Substitute $737.22{\text{kg/m}}^3$ for $\rho$ (at $60°\text{F}$) and $12.0\text{gal}$ for $V$ in equation (VI) to find $m$.

      $\begin{array}{c}m=\left(737.22{\text{kg/m}}^3\right)\left(12.0\text{gal}\right)\left(\frac{0.003785{\text{m}}^3}{1\text{gal}}\right)\\ =33.5\text{kg}\end{array}$

Therefore, the mass of the gasoline purchased at a temperature of $60°\text{F}$ is $33.5\text{kg}$.

(c)

To determine

The mass of the gasoline purchased at a temperature of $95°\text{F}$.

Answer to Problem 62PQ

The mass of the gasoline purchased at a temperature of $95°\text{F}$ is $32.9\text{kg}$.

Explanation of Solution

Rearrange the equation (IV) from part (a) for $m$.

  $m=\rho V$

Conclusion:

Substitute $723.88{\text{kg/m}}^3$ for $\rho$ (at $95°\text{F}$) and $12.0\text{gal}$ for $V$ in above equation to find $m$.

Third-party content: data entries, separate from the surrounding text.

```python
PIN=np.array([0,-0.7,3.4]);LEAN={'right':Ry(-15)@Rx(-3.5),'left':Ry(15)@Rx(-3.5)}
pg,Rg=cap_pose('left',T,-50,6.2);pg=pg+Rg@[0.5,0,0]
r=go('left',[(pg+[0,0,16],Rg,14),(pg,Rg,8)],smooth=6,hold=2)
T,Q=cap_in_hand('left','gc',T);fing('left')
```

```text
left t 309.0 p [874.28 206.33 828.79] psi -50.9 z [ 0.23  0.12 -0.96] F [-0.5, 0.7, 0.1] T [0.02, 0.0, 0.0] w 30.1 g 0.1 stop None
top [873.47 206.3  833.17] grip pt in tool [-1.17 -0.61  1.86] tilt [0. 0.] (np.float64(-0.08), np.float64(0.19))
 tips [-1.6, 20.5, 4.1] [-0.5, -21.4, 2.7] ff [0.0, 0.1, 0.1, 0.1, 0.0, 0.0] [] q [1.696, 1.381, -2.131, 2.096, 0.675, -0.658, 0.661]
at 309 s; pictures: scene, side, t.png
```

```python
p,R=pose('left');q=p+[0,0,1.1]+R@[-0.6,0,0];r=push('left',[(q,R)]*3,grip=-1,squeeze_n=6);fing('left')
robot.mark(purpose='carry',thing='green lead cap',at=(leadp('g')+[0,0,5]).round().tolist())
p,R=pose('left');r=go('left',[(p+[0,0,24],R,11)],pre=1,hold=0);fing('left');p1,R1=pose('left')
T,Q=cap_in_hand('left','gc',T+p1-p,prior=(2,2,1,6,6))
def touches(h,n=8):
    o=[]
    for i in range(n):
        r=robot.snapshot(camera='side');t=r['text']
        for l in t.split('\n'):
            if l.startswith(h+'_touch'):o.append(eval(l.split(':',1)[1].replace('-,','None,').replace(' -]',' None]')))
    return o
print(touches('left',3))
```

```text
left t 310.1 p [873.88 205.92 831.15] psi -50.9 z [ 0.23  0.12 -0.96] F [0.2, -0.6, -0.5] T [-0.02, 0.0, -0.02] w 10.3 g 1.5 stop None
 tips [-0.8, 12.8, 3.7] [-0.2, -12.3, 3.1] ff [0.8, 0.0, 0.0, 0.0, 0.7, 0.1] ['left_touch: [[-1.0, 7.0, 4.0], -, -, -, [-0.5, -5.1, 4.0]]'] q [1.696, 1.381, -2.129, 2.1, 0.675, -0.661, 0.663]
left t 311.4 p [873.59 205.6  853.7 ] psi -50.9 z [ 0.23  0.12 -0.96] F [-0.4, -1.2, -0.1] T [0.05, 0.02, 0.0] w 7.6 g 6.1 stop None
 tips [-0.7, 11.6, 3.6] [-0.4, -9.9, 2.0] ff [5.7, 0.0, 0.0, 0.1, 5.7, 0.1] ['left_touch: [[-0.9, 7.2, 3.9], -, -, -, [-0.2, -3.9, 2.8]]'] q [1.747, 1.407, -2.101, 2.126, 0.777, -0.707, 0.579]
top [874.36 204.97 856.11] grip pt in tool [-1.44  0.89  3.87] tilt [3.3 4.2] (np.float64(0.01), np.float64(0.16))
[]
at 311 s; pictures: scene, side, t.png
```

      $\begin{array}{c}m=\left(723.88{\text{kg/m}}^3\right)\left(12.0\text{gal}\right)\left(\frac{0.003785{\text{m}}^3}{1\text{gal}}\right)\\ =32.9\text{kg}\end{array}$

Therefore, the mass of the gasoline purchased at a temperature of $95°\text{F}$ is $32.9\text{kg}$.

(d)

To determine

The amount of money did a consumer lose by buying gasoline on a very hot day.

Answer to Problem 62PQ

The amount of money did a consumer lose by buying gasoline on a very hot day is $54\text{cents}$.

Explanation of Solution

Since the consumer spent $30 for the 12 gallons of fuel, but on the hot day received 0.6 kg less compared to the 33.5 kg expected or 1.8% less.

Conclusion:

Hence, they lost about 1.8% of the $30 gas bill about $54\text{cents}$.

Therefore, the amount of money did a consumer lose by buying gasoline on a very hot day is $54\text{cents}$.